“They had this American dream,” sobbed Rosa Ramirez after images of her drowned son and granddaughter, discovered face-down on the banks of the Rio Grande between Mexico and the US, shocked the world on Wednesday.
The poignant pictures of Oscar Alberto Martinez and his toddler daughter Valeria — not yet two years old — has sparked outrage in El Salvador, where about 200 migrants like them leave for the US daily, preparing to take similar risks.
“The pain has been immense. I still can’t believe that my boy and my little granddaughter are dead, they only wanted to get to the United States ... they had this American dream — to achieve a better life,” Oscar’s mother said.
Ramirez was speaking by telephone from her home in a gang-haunted eastern barrio of the capital, San Salvador, where 25-year-old Oscar worked in a pizzeria before trying his luck as a migrant.
Grieving family members said that Oscar, his wife, Tania, 21, and Valeria left El Salvador on April 3.
They had spent two months in Mexico.
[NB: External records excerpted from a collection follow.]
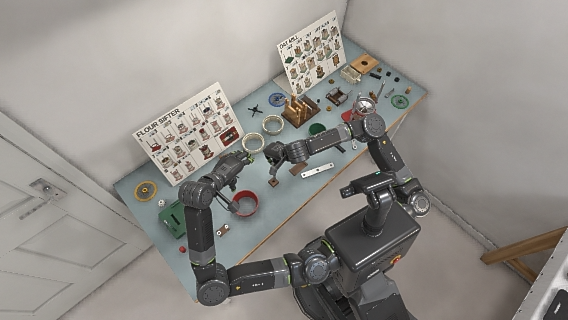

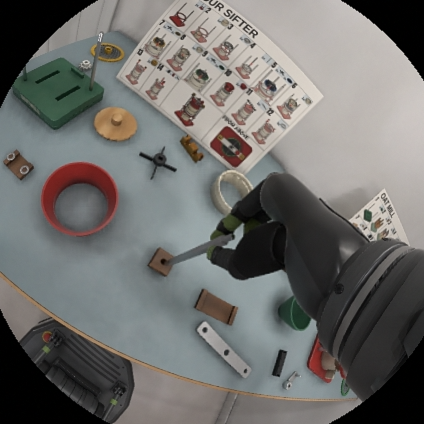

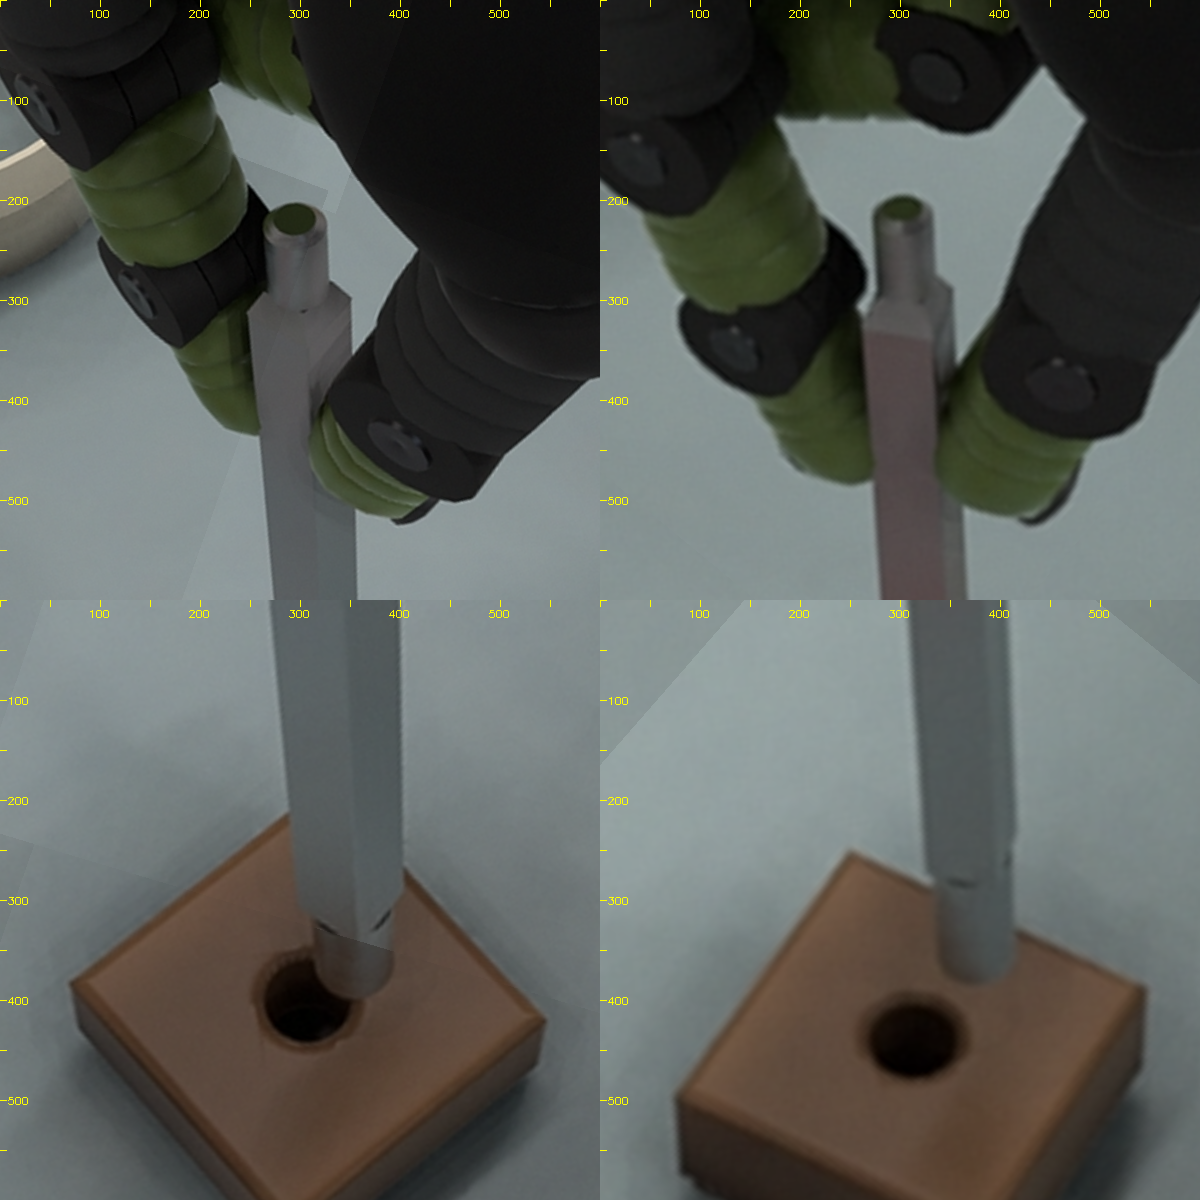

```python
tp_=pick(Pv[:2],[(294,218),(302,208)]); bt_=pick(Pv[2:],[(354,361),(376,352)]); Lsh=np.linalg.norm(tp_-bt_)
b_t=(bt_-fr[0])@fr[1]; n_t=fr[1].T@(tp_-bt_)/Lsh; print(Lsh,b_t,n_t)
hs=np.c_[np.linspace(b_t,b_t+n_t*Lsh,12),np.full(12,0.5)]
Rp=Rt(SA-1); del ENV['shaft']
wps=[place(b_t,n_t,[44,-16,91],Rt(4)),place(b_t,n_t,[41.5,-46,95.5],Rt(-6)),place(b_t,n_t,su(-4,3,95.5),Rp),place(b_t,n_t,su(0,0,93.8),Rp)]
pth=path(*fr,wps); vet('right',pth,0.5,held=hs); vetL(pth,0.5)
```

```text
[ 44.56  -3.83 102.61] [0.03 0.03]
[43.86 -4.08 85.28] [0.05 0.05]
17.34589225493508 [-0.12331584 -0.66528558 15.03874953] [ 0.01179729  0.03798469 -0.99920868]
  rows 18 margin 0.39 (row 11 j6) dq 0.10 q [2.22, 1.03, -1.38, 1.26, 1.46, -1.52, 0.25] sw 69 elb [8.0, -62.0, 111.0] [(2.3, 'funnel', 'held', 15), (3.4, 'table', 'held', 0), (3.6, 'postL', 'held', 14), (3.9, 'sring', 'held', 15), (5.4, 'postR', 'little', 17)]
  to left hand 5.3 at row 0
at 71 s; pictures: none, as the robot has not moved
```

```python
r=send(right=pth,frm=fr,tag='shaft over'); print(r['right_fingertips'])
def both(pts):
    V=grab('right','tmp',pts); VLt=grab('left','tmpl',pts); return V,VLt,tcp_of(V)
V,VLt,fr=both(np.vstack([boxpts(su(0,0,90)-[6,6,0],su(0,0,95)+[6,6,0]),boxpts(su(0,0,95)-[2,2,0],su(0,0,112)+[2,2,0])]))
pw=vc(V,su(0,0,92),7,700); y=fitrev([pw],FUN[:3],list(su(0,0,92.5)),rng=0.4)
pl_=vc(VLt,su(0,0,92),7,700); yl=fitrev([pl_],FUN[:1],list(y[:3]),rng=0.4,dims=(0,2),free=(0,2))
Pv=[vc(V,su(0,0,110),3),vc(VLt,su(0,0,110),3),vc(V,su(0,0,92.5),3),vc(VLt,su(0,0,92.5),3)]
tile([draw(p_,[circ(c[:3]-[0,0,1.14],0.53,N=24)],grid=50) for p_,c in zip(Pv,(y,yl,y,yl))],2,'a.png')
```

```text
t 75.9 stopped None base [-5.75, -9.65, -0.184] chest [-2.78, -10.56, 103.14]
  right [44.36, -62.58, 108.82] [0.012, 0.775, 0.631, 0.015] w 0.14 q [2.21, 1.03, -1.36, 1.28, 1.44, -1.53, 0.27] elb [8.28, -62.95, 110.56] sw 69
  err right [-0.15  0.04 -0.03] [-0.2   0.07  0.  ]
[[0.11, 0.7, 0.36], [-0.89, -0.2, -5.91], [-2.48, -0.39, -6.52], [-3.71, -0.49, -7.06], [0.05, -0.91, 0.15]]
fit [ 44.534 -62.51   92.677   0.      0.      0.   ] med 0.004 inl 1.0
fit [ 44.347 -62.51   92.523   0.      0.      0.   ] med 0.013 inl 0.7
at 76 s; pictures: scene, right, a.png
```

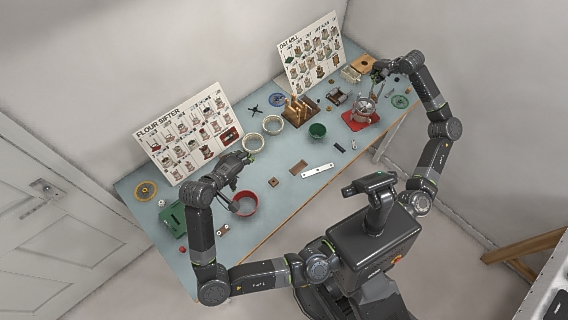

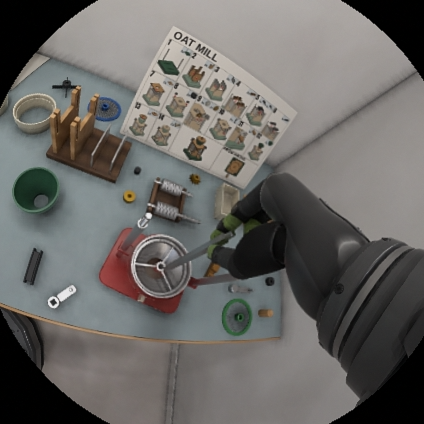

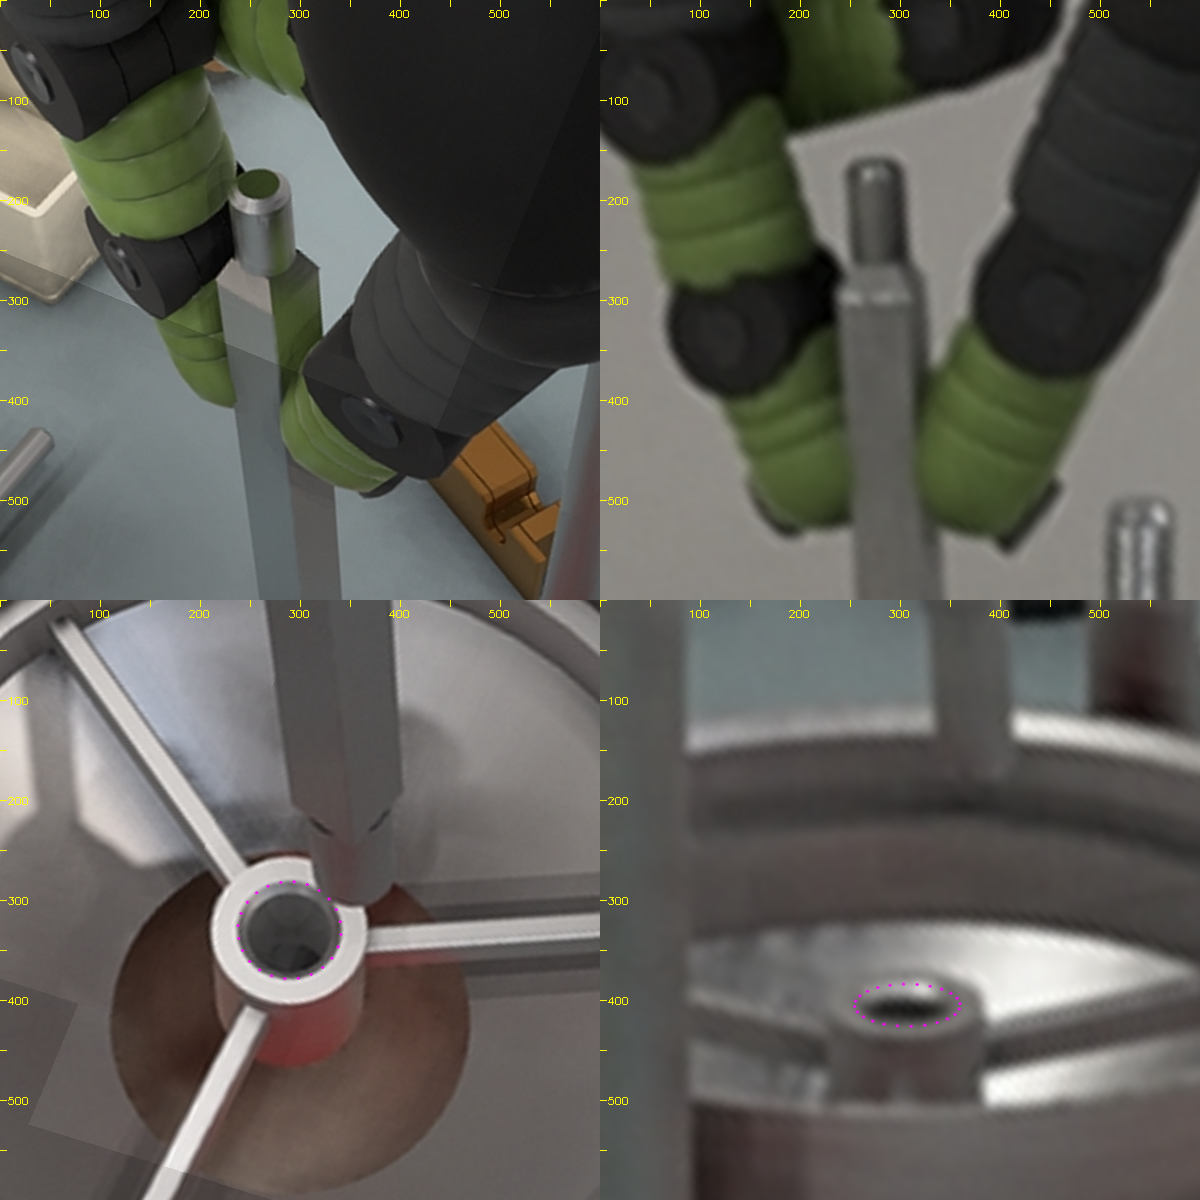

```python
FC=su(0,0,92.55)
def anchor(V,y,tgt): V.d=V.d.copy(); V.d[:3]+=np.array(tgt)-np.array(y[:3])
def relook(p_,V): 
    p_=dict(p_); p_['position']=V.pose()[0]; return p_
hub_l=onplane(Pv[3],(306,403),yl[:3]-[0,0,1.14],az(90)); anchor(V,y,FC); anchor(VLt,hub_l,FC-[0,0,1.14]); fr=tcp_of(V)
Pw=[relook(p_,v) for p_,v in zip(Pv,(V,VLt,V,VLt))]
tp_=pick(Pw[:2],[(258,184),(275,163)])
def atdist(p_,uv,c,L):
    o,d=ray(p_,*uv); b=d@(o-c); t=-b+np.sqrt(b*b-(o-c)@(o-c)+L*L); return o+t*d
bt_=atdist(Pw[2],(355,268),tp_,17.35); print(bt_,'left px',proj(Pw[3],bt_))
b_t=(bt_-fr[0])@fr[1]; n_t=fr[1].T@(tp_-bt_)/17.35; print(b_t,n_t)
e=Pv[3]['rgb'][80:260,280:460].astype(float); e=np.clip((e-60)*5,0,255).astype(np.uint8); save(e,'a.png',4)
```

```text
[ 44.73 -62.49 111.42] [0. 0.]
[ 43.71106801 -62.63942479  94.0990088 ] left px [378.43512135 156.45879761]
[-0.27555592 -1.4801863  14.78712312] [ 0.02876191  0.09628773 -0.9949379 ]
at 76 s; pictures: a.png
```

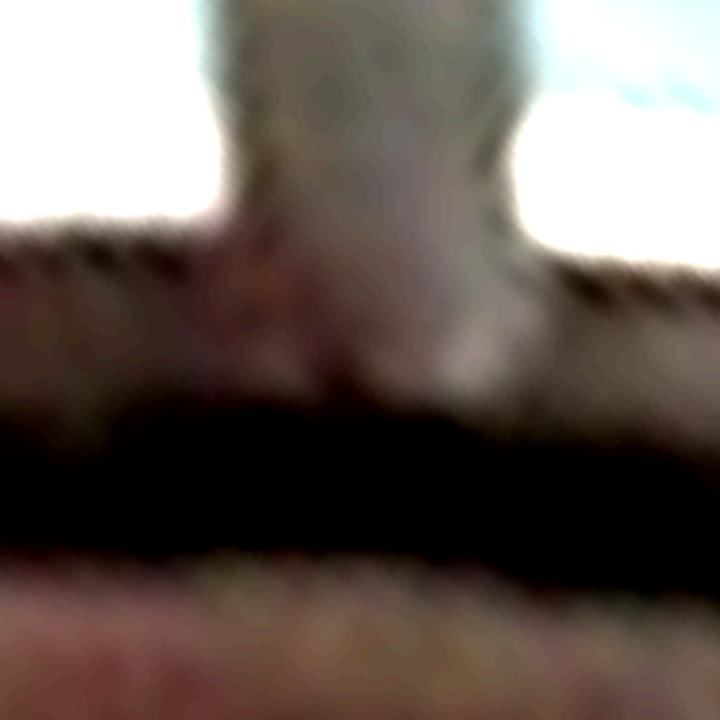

Housed in a migrant shelter in Tapachula, they grew impatient after starting the process of applying for asylum in the US, and set out to try their luck at the border.
On Sunday, they arrived at the Rio Grande and tried to cross.
Tania stayed on the Mexican side of the river as Martinez swam with Valeria inside his T-shirt to the Texas side, left her on the riverbank and started back to get his wife.
Seeing him leave, the girl threw herself into the water. Martinez returned to get her, but both were swept away.
Oscar’s mother said she remembered asking the couple “not to leave, that going to the United States is very dangerous.”
Yet she said both parents wanted their girl to have a better future.
“My son told me that he dreamed that my Valeria would grow up in the United States, far from poverty,” Ramirez said. “He wanted to buy a house for his family and have a better life.”
Oscar had always taken his family responsibilities very seriously, his mother said.
“The girl was his world and today we have the two of them gone to heaven,” she said.
“This has happened to my boy and my little grandchild today — we don’t know who else is going to suffer tomorrow, all we know is that they don’t want undocumented people in the United States,” Ramirez said.
“The deaths of Oscar and Valeria represent a failure to address the violence and desperation pushing people to take journeys of danger for the prospect of a life in safety and dignity,” UN High Commissioner for Refugees Filippo Grandi said. “This is compounded by the absence of safe pathways for people to seek protection, leaving people with no other choice than to risk their lives.”